Sterling Bank needs a Heart reset

Five years ago in 2017, Sterling Bank set for itself a list of lofty goals. To grow its revenue by double digits year on year, reduce the cost of funds to below 5%, have returns on average equity above peer, and have a 5% market share measured by deposits. All hinged on its HEART primary market segments. So how has it performed?

In terms of returns on average equity, Sterling Bank’s reported a 9.4% for 2021. Its tier 2 peers, Fidelity Bank, FCMB, Union Bank, and Stanbic reported 13.3%, 8.9%, 12%, and 15.5% respectively. On return on assets, it also came to joint last with FCMB while in terms of its market share it is measured by deposits, it bothers around 2.5%. The scorecard is obvious but please be the judge.

Company executives like to set 5-year targets for themselves but as investors may have come to observe, things don’t usually go as planned when it comes to Nigerian banking. Perhaps those targets were unrealistic in the face of competition not just from commercial banks but also from FinTechs. As they say, hindsight is 2020 so let’s come back to the present.

Sterling Bank recently released its 2021 full-year earnings showing gross earnings grew from N138.8 billion in 2020 to N149.8 billion in 2021. The bank’s profit also rose a whopping 14.7% to N12.8 billion its best ever. Despite this impressive result, its return on average equity, a measure of performance for owners of a company, was just 9.4% while return on asset is a paltry 0.9%. Not close to where the bank hoped it would be five years ago when it began implementing its grand plan. So, what is the challenge?

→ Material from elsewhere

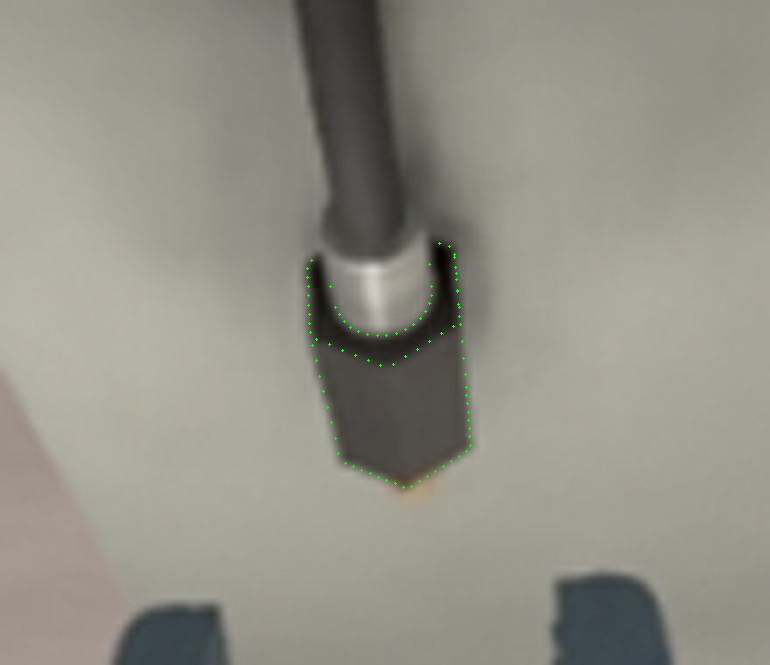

Sterling Bank appears to be struggling with lower margins in its core business segments such as retail banking, commercial banking, institutional banking, and its corporate & investment banking segments. Segment profit margins were 23%, 28%, 10%, 6% and 50% respectively.

Out of its net operating income of N85.1 billion its institutional and corporate banking segments make up N46.3 billion about half of the total. Ironically, these two were the better performers in the Covid-19 year of 2020 while the retail segment underperformed grossly. Being able to achieve consistency in margin growth for its core banking segments has been a major drag in its growth story.

For Sterling to impress investors and reward shareholders it must demonstrate a consistent ability to drive topline revenue growth while also delivering on profits and improving its key ratios. It cannot have a single-digit return on average equity and yet pay little in dividends. It also cannot have one of the highest costs to income ratios in the banking sector and yet fail to match this with impressive growth numbers.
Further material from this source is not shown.